Are Large Random Graphs Always Safe to Hide?
Sourav Chakraborty, Sujata Ghosh, Smiha Samanta
TL;DR
The paper investigates the cops and robber game on large random graphs, leveraging the zero-one law for first-order logic to show that, for FO-expressible winning conditions, one player almost surely dominates as graph size grows. It first reviews foundational zero-one results and extension axioms, then applies them to constant and varying edge-probability random graphs, analyzing several variants (traps, roadblocks, edge-set differences, tandem-cops). Across constant p, the robber almost surely wins for standard and several variants, while tandem-cops restore a winning strategy for the cops in large graphs; under varying p(N), threshold functions and regime-based outcomes are derived, including for complementary-edge scenarios.

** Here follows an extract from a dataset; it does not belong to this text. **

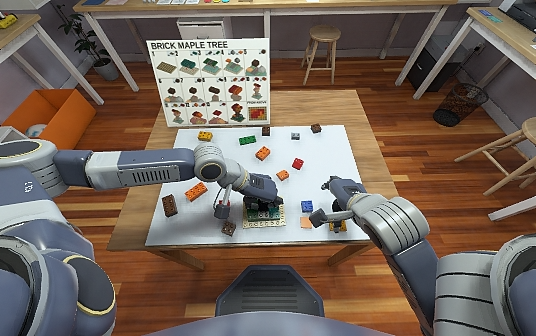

The work highlights a deep link between logic, probability, and pursuit-evasion games, and outlines directions for future exploration of non-monotone cases and broader random graph models.
Abstract
We discuss winning possibilities of players in various variants of cops and robber game played on large random graphs, a testbed for various kinds of network queries, search problems in particular. We explore the use of logic frameworks to investigate such results; in particular, we show that whenever a winning condition for either player can be expressed as a certain kind of formula in first-order logic, that player almost always wins. In the process, we obtain more insight into the logic-game connection from the zero-one law perspective.